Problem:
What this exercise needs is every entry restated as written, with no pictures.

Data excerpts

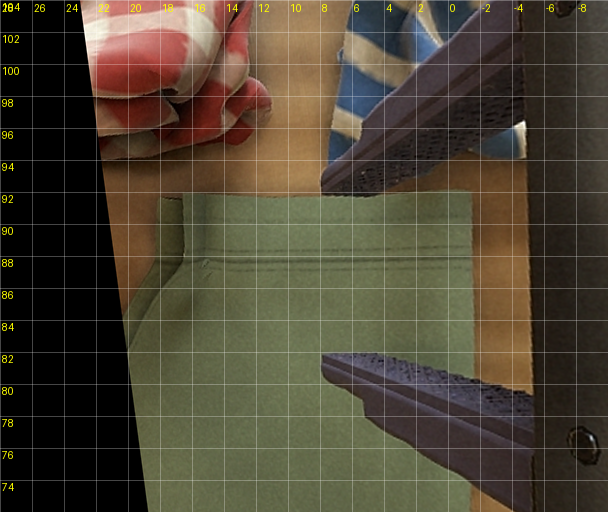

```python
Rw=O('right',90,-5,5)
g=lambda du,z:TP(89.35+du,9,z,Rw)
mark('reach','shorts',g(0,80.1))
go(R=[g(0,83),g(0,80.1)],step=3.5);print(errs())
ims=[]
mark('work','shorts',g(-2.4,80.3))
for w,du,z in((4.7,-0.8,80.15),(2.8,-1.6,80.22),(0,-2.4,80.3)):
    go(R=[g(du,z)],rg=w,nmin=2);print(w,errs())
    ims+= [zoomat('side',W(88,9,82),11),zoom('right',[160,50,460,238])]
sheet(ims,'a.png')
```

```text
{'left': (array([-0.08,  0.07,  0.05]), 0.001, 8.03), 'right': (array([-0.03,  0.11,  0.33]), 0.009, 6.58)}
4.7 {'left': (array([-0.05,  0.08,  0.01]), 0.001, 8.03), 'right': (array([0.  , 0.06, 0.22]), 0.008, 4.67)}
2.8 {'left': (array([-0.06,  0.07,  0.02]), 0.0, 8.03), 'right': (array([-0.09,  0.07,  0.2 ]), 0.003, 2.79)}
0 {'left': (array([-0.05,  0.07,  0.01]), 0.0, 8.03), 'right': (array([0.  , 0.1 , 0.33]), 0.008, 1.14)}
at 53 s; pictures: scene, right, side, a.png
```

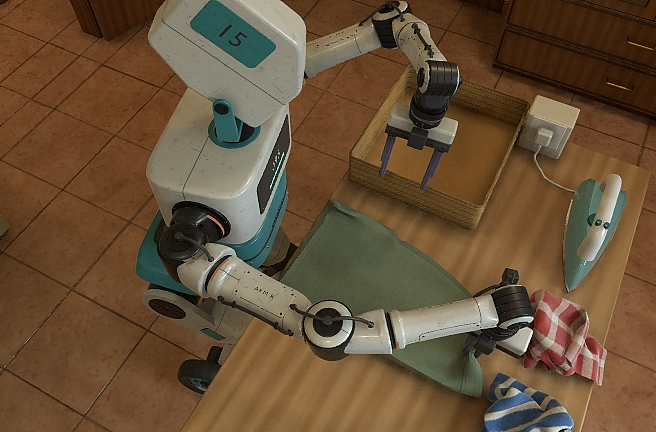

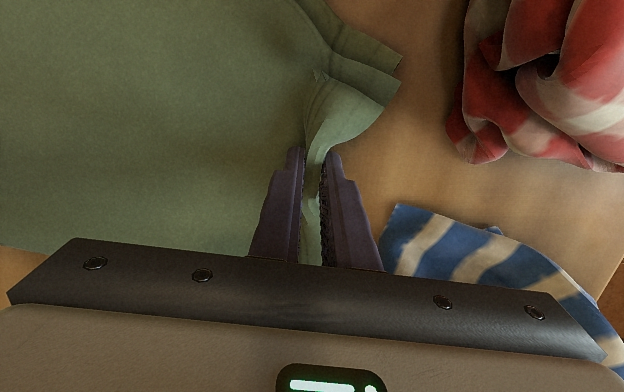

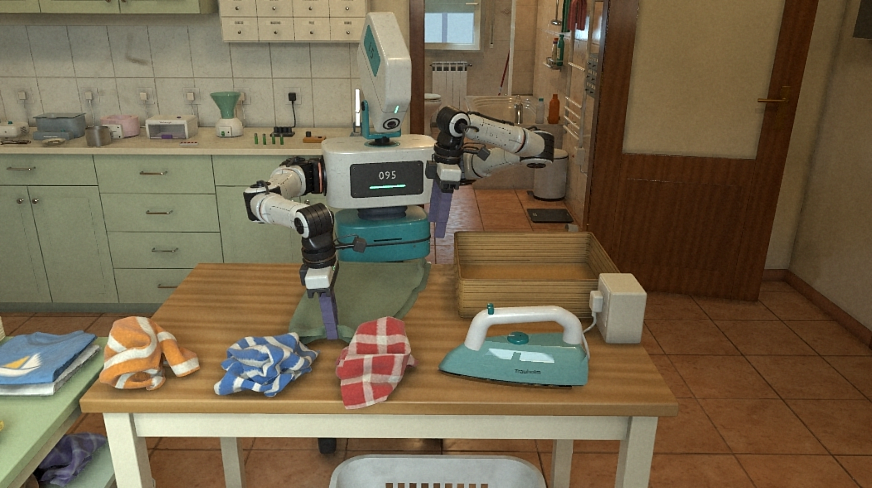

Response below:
```python
Rw=O('right',90,-5,5)
g=lambda du,z:TP(89.35+du,9,z,Rw)
mark('reach','shorts',g(0,80.1))
go(R=[g(0,83),g(0,80.1)],step=3.5);print(errs())
ims=[]
mark('work','shorts',g(-2.4,80.3))
for w,du,z in((4.7,-0.8,80.15),(2.8,-1.6,80.22),(0,-2.4,80.3)):
    go(R=[g(du,z)],rg=w,nmin=2);print(w,errs())
    ims+= [zoomat('side',W(88,9,82),11),zoom('right',[160,50,460,238])]
sheet(ims,'a.png')
```

```text
{'left': (array([-0.08,  0.07,  0.05]), 0.001, 8.03), 'right': (array([-0.03,  0.11,  0.33]), 0.009, 6.58)}
4.7 {'left': (array([-0.05,  0.08,  0.01]), 0.001, 8.03), 'right': (array([0.  , 0.06, 0.22]), 0.008, 4.67)}
2.8 {'left': (array([-0.06,  0.07,  0.02]), 0.0, 8.03), 'right': (array([-0.09,  0.07,  0.2 ]), 0.003, 2.79)}
0 {'left': (array([-0.05,  0.07,  0.01]), 0.0, 8.03), 'right': (array([0.  , 0.1 , 0.33]), 0.008, 1.14)}
at 53 s; pictures: scene, right, side, a.png
```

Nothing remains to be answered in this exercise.